Characteristic Equation

Going one step further, we can simply talk about a general class of differential equations with constant coefficients by looking at their characteristic equations. Much like the big \( \texttt{D} \) operator, we will desbribe abstract differential equations with what is known as the characteristic polynomial. We will use either the Greek letter \( \lambda \) or the Latin letter "r" to write a polynomial equation that relates to a differential equation. Therefore, solving homogeneous constant coefficient equations is completely reduced to an algebraic equation. Being able to write the characteristic equation of a linear differential system will make it much easier to solve many types of differential equations. The characteristic equation is simply a set of differential operators that are abstracted from the differential equation you are given. Below is a quick derivation of how to associate the differential equation with an operator equation and then with the polynomial.
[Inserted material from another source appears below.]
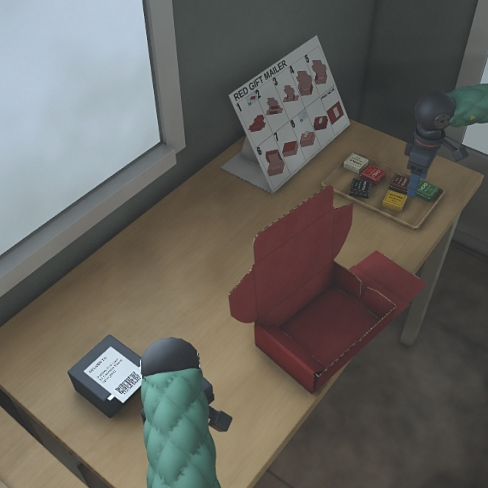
Given the differential operator applied to a function \( y(t) \) :

\[ \frac{{\text d}^2}{{\text d}t^2} \,y(t) + \frac{\text d}{{\text d}t}\,y + y . \]
We can rewrite it as
\[ \left( \texttt{D}^2 + \texttt{D} + 1\right) y , \]
which we associate with the polynomial
\[ \lambda^2 + \lambda +1 \qquad\qquad \mbox{or} \qquad\qquad r^2+r+1 . \]
And similarly
\( 3 \frac{{\text d}^3 X}{{\text d}t^3} -4 \frac{{\text d}X}{{\text d}t} +9X \)
becomes
\( \left( 3\texttt{D}^3 -4\texttt{D} + 9\right) X .\)
The corresponding characteristic polynomial becomes
\( 3\lambda^3 -4\lambda + 9 .\)

Soon enough, you will be able to look at any differential equation and write its charactistic equation very quickly. Since we can easily write polynomial equations in MuPAD, writing the characteristic equation is easy - it as simple as writing a normal polynomial equation.
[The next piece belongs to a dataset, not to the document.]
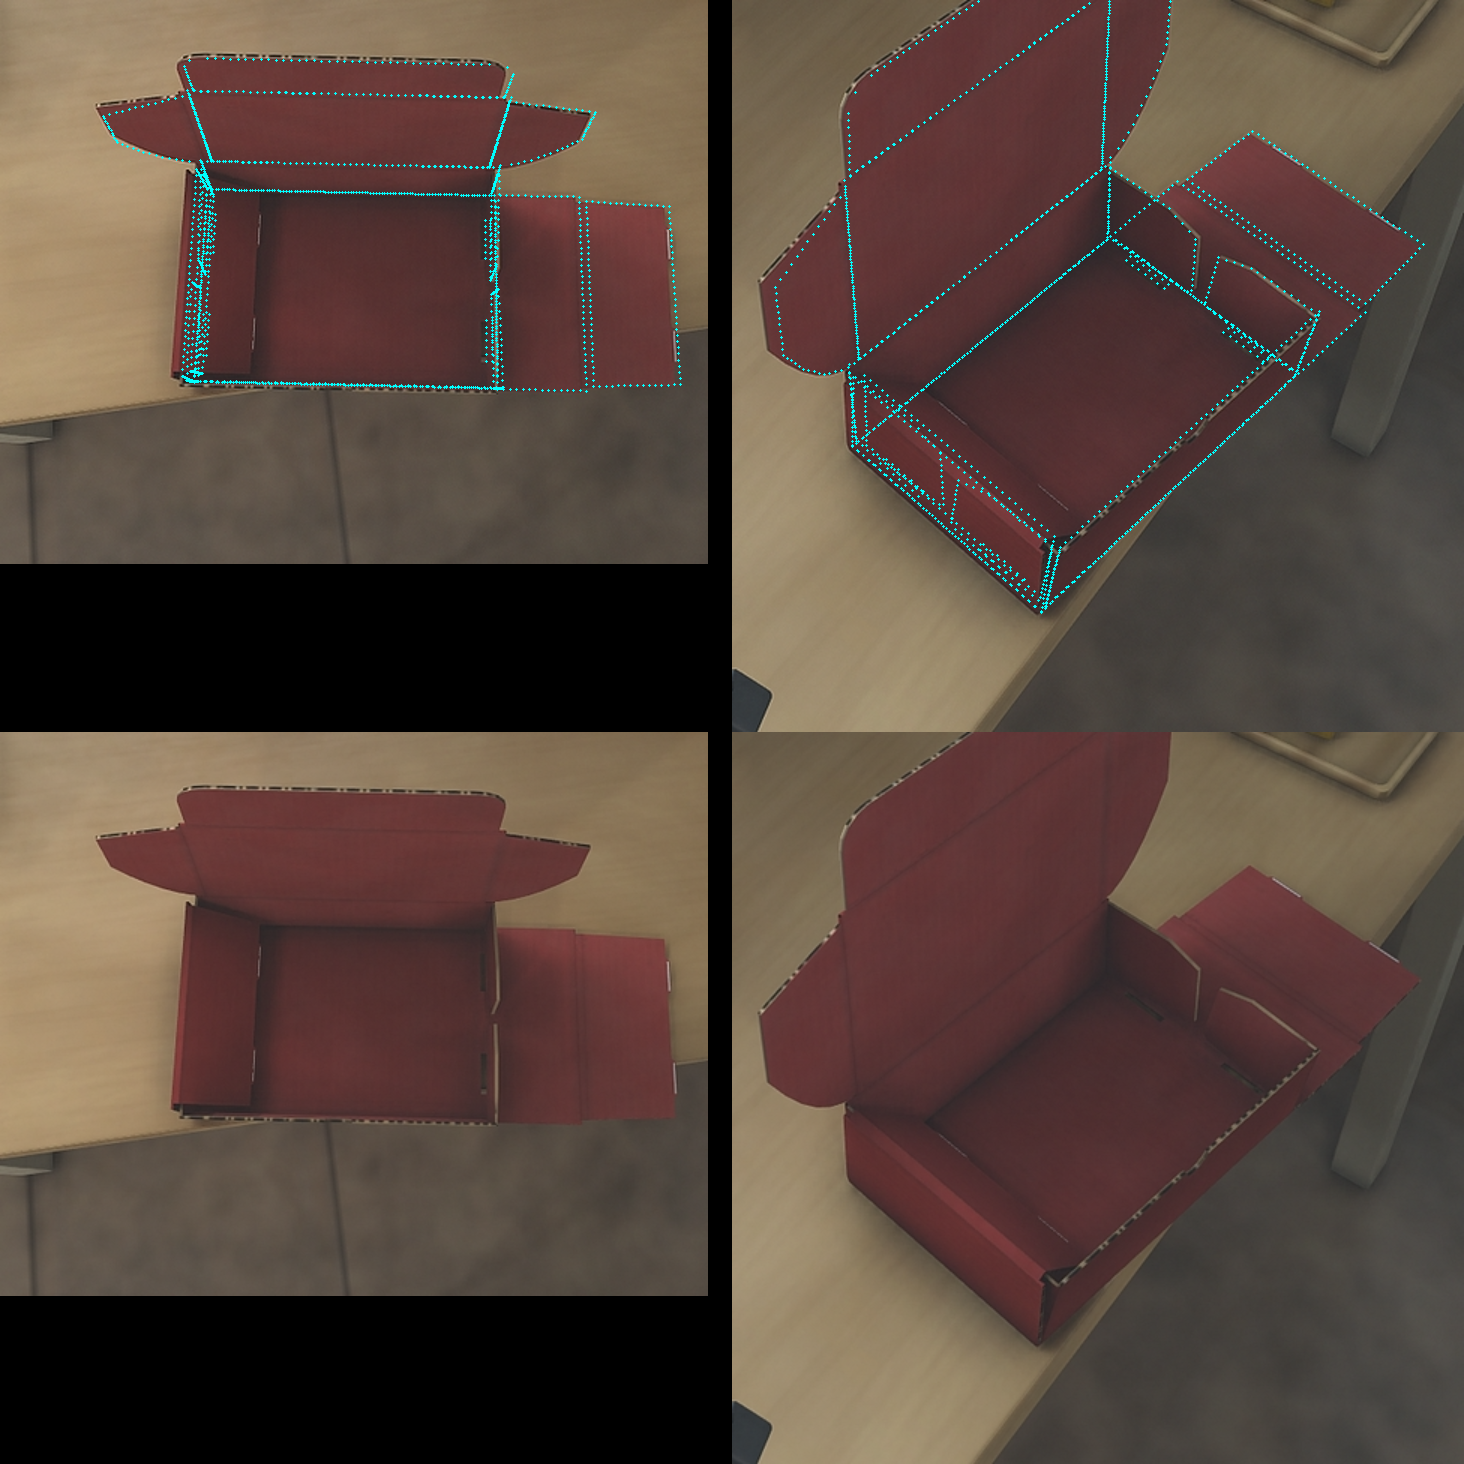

Analysis of Characteristic Equation Roots

You should already know how to write the characteristic equation from a differential equation, which you learned on the previous page. Once you've written that equation, it should be a polynomial function that is set equal to zero. Now you can solve for the roots of the characteristic equation by hand or using MuPAD. These roots are characterized with the following properties:

Writing the Solution

Solutions for these kinds of linear ordinary differential equations will come in the form of \( C\,t^{m-1}\,e^{\lambda t} \) for real valued roots with multiplicity m and \( t^{m-1}e^{t\,\Re\lambda} \left( C_{1}\,\cos(\mu t)+C_{2}\,\sin{\mu t} \right) \) for complex roots of multiplicity m of the form \( \lambda = \Re \lambda + \mu{\bf j} , \) where \( \mu = \Im \lambda \) is the imaginary part of \( \lambda \) Here e is Euler's number (approximately 2.71828). A great proof for why these equations are the true solutions can be found here. The C in both general solutions are arbitrary constants. We need these because we are abstractly talking about a system of solutions for the differential equation. You will learn more about this in a few pages on this tutorial. We will multiply by \( t^{m -1} , \) where multiplicity is denoted as m because we want each root's solution to be linearly independent from each other. Multiplying by another t will always guarantee a new linearly independent solution. If you are unsure, you can try to calculate the wronskian of two solutions to check.

Using MuPAD to Solve

The following examples will illustrate how you might accomplish solving some of these homogeneous equations using MuPAD to help you with the more difficult computation. We will be using the "solve()" function as well as the other tools you have learned so far to do this.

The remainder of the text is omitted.